While Snowden has taunted NSA with tweets sent from his Russian hideaway, more security disasters have followed. The strange case of Harold Martin, yet another rogue defense contractor who stole gigantic amounts of classified information from the agency, constituted another Snowdenesque embarrassment, even though there’s no evidence that Martin was engaged in espionage.
Worse for Rogers was the theft of highly classified hacking tools from NSA by the so-called Shadow Brokers, which is widely believed to be a front for Russian intelligence. The dumping of those top-secret exploits online, after modification by rogue hackers, has resulted in worldwide cyberattacks impacting millions—yet another black mark on Rogers’ tenure as DIRNSA. In response to these very public setbacks, Rogers has seldom addressed the NSA workforce about them or much else.
This week’s town hall event, which was broadcast to agency facilities worldwide, was therefore met with surprise and anticipation by the NSA workforce, and Rogers did not disappoint. I have spoken with several NSA officials who witnessed the director’s talk and I’m reporting their firsthand accounts, which corroborate each other, on condition of anonymity.
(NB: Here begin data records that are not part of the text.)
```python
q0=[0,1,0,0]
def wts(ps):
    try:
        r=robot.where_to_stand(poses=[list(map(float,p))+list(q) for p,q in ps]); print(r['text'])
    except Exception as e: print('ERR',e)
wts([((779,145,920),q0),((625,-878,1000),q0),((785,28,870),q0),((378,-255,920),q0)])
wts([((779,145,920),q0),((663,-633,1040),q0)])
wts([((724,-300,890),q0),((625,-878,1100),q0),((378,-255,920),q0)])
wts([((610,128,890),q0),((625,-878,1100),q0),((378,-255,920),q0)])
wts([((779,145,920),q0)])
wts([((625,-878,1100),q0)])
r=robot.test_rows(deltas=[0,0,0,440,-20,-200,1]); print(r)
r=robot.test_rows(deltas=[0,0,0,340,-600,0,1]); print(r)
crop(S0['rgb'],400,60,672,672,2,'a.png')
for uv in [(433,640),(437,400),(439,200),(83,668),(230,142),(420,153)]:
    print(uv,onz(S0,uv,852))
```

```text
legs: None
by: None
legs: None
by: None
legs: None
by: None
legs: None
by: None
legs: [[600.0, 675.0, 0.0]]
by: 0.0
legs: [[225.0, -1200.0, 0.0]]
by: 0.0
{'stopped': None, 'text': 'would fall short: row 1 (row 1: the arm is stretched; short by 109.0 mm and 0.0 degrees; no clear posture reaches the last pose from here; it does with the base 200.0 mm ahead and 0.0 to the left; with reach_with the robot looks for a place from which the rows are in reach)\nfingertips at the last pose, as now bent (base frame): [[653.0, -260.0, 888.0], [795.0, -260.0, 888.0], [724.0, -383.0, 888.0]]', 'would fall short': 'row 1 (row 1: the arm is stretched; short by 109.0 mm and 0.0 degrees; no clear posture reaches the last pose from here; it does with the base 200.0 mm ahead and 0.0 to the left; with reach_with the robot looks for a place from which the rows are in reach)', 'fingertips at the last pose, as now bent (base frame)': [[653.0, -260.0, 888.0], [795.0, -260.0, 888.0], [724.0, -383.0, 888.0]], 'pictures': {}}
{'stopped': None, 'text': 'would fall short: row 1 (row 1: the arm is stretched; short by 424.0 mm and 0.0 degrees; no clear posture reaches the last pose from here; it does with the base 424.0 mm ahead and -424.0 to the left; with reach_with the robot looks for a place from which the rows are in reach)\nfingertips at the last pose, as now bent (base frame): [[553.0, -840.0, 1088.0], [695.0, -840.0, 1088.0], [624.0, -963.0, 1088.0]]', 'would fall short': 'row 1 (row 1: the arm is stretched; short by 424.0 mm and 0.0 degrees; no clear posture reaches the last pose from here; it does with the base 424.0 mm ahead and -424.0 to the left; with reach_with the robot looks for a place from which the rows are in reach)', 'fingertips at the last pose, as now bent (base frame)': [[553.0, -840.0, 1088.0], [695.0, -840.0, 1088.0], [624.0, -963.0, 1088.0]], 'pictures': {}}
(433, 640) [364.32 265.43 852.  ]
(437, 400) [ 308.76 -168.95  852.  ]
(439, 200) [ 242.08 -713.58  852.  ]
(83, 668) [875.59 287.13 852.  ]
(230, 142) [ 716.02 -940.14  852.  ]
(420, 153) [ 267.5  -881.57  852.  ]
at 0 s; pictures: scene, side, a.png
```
In his town hall talk, Rogers reportedly admitted that President Trump asked him to discredit the FBI and James Comey, which the admiral flatly refused to do. As Rogers explained, he informed the commander in chief, “I know you won’t like it, but I have to tell what I have seen”—a probable reference to specific intelligence establishing collusion between the Kremlin and Team Trump.
Rogers then added that such SIGINT exists, and it is damning. He stated, “There is no question that we [meaning NSA] have evidence of election involvement and questionable contacts with the Russians.” Although Rogers did not cite the specific intelligence he was referring to, agency officials with direct knowledge have informed me that DIRNSA was obviously referring to a series of SIGINT reports from 2016 based on intercepts of communications between known Russian intelligence officials and key members of Trump’s campaign, in which they discussed methods of damaging Hillary Clinton.
NSA employees walked out of the town hall impressed by the director’s forthright discussion of his interactions with the Trump administration, particularly with how Rogers insisted that he had no desire to “politicize” the situation beyond what the president has already done. America’s spies are unaccustomed to playing partisan politics as Trump has apparently asked them to do, and it appears that the White House’s ham-fisted effort to get NSA to attack the FBI and its credibility was a serious mistake.
It’s therefore high time for the House and Senate intelligence committees to invite Admiral Rogers to talk to them about what transpired with the White House. It’s evident that DIRNSA has something important to say. Since Mike Rogers is said to have kept notes of the president’s effort to enlist him in Trump’s personal war with the FBI, as any seasoned Beltway bureaucrat would do, his account ought to be impressively detailed.